History

United Kingdom
- Name: Peter Waldo
- Namesake: Peter Waldo
- Builder: Captain Anthony Landers, Plymouth
- Launched: 1811
- Captured: 9 August 1812

General characteristics
- Tons burthen: 259 (bm)

= Peter Waldo (1811 ship) =

Peter Waldo was launched in 1811 at Plymouth. She made one voyage between Newcastle upon Tyne and North America and was captured on the outward leg of her second voyage.

On 9 August 1812 Peter Waldo was within 24 hours sail of Halifax, Nova Scotia when the American privateer Teazer captured her.

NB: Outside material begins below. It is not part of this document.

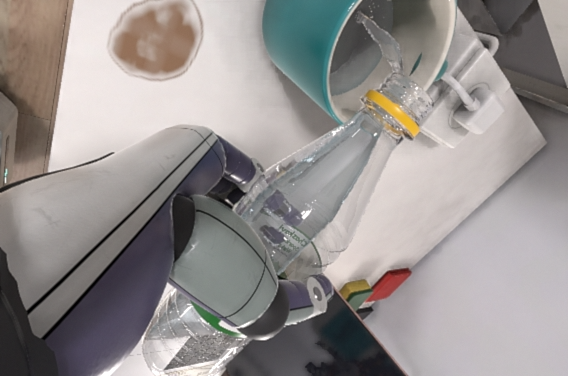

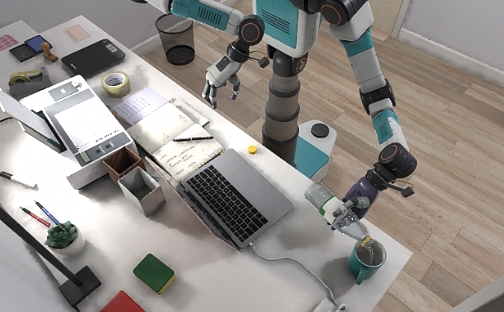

Teazer left Portland, Maine on 3 August and nine days later encountered Peter Waldo. Teazer captured Peter Waldo, Ralph Wilkes Herbert, master, her first prize on the cruise, without firing a shot. The prize master, Charles Warren, and six men took Peter Waldo into Portland. She reportedly netted her captors more than US$100,000. Her cargo consisted of clothing and blankets for British troops in Canada, crockery, and a bull and a cow. (Note: The original source for the valuation of US$100000 came from Niles' National Register (1813: vol. 3, p. 12).) The bull and cow belonged to a Methodist minister who was bringing them with him. After the war he found them near Portland and bought them back.